Она хотела было возразить, но не успела. Он схватил ее голову руками, притянул к себе и стал целовать, яростно, отчаянно, делая ей больно, а она, не в силах противиться, поначалу безвольно терпела, потом отвечала, а под конец, когда от недостатка воздуха стала задыхаться, оттолкнула его.
— Нет, Дима, нет, не надо! Пожалуйста… пожалуйста…
Это «пожалуйста» его и остановило. Тяжело дыша, он уставился на нее, вцепившись в ее холодные ладони, как утопающий в ветхую доску, оставшуюся от кораблекрушения.
— Почему? — выдохнул он. — Почему?
— Потому что, если ты не остановишься, я умру.
— Умрешь? Почему?
— Я ведь думала, что умерла, тогда, после премьеры, когда ничего не могла, ничегошеньки… А оказывается, это все такая ерунда.
— Почему ерунда?
— Потому что я умираю сейчас, и ничего с этим не поделать. Буду тлеть, как фитилек, и вспоминать это Волчье озеро. Но я как-нибудь выдержу, только ты, пожалуйста, уходи.

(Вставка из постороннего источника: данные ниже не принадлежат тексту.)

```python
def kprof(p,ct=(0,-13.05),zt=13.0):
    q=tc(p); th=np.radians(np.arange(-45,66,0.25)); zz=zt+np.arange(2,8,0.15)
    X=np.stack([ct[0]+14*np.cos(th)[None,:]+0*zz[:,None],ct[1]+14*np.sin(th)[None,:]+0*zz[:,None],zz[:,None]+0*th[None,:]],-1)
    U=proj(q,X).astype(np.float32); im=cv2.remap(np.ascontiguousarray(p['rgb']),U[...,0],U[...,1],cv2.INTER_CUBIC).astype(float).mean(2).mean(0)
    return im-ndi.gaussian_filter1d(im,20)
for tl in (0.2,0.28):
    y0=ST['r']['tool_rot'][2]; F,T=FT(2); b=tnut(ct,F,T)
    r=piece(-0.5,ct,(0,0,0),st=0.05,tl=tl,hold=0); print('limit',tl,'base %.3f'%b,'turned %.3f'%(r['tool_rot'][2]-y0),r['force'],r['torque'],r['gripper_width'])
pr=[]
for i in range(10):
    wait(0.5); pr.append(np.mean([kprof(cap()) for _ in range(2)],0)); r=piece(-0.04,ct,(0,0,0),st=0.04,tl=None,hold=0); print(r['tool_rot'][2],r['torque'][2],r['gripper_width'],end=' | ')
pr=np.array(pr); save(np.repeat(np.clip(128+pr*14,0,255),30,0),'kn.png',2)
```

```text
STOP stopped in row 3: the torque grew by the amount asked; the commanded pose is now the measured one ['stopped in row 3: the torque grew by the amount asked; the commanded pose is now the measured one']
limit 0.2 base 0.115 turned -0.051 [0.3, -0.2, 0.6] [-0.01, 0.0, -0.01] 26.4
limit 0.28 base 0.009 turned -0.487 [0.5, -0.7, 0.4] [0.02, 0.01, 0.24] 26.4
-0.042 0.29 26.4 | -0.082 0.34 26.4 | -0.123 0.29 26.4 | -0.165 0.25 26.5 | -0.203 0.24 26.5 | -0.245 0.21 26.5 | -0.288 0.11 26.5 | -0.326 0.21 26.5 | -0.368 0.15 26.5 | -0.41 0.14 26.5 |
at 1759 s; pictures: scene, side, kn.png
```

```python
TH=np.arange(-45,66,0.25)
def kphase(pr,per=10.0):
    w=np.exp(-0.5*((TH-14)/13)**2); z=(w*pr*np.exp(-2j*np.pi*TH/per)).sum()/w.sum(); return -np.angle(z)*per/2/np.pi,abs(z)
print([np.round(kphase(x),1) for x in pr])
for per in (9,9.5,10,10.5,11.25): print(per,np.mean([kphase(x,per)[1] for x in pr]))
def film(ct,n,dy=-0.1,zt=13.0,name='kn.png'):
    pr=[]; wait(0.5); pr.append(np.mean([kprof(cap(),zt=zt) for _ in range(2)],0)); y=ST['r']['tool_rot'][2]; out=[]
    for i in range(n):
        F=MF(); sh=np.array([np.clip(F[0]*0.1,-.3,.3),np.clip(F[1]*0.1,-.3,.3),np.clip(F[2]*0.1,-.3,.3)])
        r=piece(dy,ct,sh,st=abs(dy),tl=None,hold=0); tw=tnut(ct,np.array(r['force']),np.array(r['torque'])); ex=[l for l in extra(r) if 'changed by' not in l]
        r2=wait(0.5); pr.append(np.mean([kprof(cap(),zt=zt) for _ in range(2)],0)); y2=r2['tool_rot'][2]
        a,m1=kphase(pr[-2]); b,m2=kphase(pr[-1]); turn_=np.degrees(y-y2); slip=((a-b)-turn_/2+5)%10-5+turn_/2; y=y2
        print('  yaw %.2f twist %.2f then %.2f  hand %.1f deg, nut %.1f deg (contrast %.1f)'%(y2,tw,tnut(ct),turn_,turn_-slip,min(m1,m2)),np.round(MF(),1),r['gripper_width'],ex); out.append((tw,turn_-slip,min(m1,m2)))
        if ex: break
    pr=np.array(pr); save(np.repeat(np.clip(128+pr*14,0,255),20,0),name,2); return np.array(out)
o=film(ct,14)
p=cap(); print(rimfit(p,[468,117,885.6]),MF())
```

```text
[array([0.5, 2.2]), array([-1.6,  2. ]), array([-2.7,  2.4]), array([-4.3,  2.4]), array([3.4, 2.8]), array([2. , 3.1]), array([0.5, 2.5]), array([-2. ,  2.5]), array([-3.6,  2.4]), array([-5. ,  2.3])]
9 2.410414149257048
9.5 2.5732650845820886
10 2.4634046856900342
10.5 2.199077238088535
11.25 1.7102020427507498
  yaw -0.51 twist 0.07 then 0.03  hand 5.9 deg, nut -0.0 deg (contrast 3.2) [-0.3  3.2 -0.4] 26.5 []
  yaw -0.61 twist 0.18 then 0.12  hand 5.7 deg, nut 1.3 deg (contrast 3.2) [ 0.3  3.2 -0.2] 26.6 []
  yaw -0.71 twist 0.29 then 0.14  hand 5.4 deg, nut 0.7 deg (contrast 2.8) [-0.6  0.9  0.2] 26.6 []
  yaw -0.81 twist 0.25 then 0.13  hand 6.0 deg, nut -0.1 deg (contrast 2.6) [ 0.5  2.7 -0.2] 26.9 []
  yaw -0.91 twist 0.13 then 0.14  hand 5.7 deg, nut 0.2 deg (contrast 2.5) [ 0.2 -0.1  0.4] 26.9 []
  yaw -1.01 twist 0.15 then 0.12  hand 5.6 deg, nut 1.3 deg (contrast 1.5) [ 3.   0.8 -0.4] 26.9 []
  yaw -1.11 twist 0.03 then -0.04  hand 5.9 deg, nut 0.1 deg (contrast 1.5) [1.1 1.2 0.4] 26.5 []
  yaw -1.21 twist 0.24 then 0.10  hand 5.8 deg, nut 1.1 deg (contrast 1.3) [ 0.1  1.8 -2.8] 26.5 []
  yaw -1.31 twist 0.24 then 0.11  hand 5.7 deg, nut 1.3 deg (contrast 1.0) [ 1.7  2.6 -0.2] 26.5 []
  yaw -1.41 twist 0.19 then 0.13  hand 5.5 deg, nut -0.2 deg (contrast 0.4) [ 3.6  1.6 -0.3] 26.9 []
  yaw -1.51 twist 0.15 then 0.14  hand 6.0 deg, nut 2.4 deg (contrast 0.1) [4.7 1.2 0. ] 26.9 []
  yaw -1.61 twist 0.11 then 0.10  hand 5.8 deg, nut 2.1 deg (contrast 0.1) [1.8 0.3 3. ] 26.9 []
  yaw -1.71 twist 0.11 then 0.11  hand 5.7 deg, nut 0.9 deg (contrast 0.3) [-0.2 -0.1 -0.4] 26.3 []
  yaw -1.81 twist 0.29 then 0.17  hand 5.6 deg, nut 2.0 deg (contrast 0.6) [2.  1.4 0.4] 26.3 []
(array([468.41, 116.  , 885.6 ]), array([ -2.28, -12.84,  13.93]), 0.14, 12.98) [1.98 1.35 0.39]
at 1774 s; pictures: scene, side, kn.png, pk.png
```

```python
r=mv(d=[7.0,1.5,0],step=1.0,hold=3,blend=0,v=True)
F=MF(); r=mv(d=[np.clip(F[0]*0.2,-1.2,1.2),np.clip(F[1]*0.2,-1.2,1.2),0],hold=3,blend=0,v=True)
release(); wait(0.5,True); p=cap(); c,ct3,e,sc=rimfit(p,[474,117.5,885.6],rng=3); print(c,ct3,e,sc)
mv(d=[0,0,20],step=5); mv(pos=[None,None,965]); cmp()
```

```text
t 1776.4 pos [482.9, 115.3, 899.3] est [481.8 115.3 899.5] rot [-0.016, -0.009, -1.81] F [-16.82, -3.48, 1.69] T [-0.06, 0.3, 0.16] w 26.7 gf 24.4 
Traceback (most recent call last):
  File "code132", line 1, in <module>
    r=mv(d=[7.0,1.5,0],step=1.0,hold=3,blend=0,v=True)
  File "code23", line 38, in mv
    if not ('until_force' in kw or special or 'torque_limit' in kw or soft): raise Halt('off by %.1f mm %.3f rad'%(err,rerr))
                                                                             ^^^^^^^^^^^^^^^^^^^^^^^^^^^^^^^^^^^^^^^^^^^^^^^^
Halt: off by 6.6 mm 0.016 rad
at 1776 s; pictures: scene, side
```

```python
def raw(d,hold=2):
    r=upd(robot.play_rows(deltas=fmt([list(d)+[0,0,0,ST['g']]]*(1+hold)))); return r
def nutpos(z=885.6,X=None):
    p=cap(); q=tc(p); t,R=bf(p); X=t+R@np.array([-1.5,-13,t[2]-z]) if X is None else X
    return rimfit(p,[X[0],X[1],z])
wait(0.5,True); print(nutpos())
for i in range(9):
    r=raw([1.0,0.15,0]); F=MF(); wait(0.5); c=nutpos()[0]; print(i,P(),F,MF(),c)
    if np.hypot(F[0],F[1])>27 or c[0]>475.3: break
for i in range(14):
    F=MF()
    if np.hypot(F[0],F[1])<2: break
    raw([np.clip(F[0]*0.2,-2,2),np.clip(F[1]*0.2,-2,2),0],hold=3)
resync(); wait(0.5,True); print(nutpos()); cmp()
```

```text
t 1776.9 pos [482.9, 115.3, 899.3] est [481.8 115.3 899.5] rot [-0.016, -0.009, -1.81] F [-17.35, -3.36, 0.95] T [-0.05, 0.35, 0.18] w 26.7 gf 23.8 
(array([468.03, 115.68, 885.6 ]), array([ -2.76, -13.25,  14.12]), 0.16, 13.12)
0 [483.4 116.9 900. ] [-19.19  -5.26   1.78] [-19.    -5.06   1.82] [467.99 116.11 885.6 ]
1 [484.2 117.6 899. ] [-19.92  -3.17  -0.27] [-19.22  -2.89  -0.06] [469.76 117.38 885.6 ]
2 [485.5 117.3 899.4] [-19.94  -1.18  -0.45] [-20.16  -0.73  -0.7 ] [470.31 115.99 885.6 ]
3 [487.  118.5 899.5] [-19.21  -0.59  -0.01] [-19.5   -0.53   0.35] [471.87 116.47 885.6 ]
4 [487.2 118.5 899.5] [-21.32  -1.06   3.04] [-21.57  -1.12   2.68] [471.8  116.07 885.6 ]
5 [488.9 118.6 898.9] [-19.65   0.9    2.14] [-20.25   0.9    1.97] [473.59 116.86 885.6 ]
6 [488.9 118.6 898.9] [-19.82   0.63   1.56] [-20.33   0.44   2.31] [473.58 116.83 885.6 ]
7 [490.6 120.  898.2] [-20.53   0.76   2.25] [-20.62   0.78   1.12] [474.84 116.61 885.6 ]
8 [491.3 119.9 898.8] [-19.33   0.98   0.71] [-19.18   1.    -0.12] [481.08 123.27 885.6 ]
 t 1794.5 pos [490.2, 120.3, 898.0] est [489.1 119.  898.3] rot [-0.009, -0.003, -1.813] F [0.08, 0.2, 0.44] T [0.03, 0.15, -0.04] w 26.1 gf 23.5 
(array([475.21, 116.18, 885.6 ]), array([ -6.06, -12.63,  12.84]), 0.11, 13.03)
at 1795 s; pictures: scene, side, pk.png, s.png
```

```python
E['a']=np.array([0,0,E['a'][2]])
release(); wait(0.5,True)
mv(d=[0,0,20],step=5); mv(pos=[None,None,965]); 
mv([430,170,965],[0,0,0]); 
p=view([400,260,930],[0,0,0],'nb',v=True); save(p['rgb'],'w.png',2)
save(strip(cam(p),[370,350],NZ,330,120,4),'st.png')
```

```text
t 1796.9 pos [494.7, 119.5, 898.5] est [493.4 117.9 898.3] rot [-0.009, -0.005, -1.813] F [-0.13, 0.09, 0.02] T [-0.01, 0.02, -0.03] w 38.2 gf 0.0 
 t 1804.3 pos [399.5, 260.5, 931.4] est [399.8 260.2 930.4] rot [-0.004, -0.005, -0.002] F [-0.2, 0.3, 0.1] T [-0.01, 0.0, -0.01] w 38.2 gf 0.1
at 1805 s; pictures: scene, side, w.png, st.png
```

Дима молчал и даже голову опустил.
Со стороны они наверняка выглядели дико. Двое влюбленных, целующихся на ступеньках Центра детского творчества, сквозь темные стекла которого за невиданным спектаклем с упоением наблюдали уборщица и гардеробщица, скрываясь в зарослях герани и фикусов. Но сейчас до их любопытства Ирине не было никакого дела. Она была измучена и хотела одного: чтобы ее оставили в покое. Потому сжала его руку и тихо произнесла:
— Димочка, я так тебе благодарна, только ты уходи, не мучай меня больше. Пожалуйста…
Она еще думала, что прощание получится красивым.
Тот поднял голову. Его рот судорожно исказился, и он, отшвырнув ее руки, сказал с яростью:
— Да пошла ты!.. Пошла ты!..
Однажды утром машина не завелась.
Декабрьские морозы, грянувшие прямо перед католическим Рождеством, выморозили весь город. Транспорт ходил плохо, и перспектива стынуть на улице в двадцатиградусный мороз Ирину не прельщала. Такого свинства от верного «Форда» она никак не ожидала и несколько минут крутила ключ зажигания, пока, окончательно не сдавшись, не побрела на остановку.
А ведь день, казалось, должен был начаться хорошо…
Утро настало с традиционного «бонжур», хотя уже почти месяц она пребывала в скверном настроении, плакала, запираясь в ванной, и мрачно молчала за семейными ужинами. Стеша, напуганная до смерти, больше не высовывалась с привычными проклятиями, но это почти не радовало. Алла так и не стала сообщать о находке дочери в полицию, и дело о нападении легло на полку Антипкина в качестве «глухаря». Дочку Натальи выписали из больницы. Оказалось, у нее легкий перелом руки, который должен был срастись без проблем. Сама соседка из жизни Ирины исчезла, во всяком случае, она так думала, пока за неделю до католического Рождества не учуяла от дубленки Сергея аромата сладких духов, что, разумеется, настроения не улучшило.